He sighed. “Halley.”

My face flamed under the fluorescent lights. “Reed.” I inched closer and folded my arms, realizing my bikini-clad cleavage was on full display for the shoppers. “I don’t know what you want me to say.”

“I want you to say whatever you’re thinking,” he said. “You ran out on me before we could discuss anything. I was worried about you walking back to the house alone.”

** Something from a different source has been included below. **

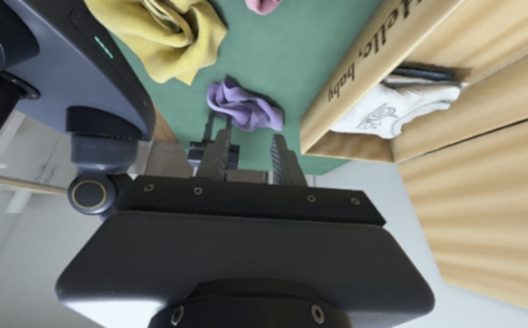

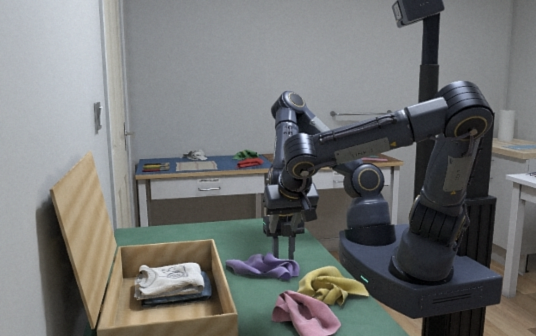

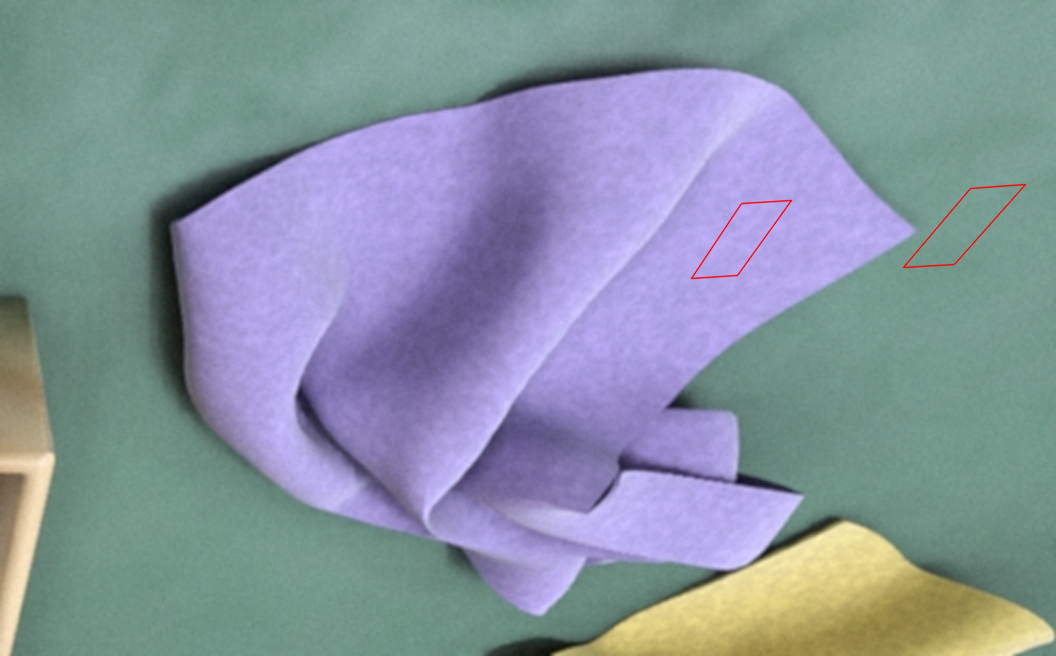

“I couldn’t stay.” I scratched behind my ear, one arm still draped across my breasts. “And there was nothing to discuss. I was mortified.”

He fell silent for a breath. “There’s plenty to discuss.”

“It was just sex.” My words were flippant, but my pulse was doing backflips. “It’s not like I haven’t had sex before.”

“Just sex,” he parroted flatly, hands curling around the bar of the shopping cart as he perused the shelves. “Felt like more to me.”

It was more.

It was everything and more.

Hope shimmied up my chest and sprinkled its magic over my heart like pixie dust. “Emotions were high. Life and death situations can muddle sound reason.” I glanced around, hoping no one of relevance was in earshot. “Nothing changes, remember?”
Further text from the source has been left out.